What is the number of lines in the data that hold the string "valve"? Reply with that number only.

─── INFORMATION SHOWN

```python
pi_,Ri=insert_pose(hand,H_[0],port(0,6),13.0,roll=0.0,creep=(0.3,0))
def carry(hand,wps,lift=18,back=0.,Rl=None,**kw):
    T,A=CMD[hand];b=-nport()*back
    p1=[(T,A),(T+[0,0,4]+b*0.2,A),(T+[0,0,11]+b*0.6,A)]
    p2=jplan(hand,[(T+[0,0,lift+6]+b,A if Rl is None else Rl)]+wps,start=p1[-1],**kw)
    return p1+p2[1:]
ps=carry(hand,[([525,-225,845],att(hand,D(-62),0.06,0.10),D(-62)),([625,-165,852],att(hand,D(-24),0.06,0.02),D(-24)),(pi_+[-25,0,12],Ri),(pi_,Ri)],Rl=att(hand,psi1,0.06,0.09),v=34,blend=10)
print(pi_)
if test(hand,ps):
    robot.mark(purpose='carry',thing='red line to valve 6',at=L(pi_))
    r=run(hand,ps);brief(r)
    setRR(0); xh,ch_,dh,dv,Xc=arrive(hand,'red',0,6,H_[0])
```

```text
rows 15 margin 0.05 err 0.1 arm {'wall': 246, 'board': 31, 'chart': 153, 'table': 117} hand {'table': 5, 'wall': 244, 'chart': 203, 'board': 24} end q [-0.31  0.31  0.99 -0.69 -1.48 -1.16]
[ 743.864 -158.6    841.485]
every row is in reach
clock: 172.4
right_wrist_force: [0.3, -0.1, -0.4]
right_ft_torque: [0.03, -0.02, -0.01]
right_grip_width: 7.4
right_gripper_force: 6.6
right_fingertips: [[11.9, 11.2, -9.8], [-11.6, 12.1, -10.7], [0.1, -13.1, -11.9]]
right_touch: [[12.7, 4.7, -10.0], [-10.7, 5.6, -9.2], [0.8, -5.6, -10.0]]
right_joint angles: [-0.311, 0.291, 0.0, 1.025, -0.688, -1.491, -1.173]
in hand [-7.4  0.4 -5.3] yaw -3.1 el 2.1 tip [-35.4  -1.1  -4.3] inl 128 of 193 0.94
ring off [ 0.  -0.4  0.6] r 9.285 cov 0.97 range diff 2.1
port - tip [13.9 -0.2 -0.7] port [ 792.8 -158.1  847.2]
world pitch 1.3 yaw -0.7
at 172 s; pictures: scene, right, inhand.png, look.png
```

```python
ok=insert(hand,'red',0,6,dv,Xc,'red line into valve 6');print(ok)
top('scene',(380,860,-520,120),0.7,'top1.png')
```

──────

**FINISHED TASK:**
2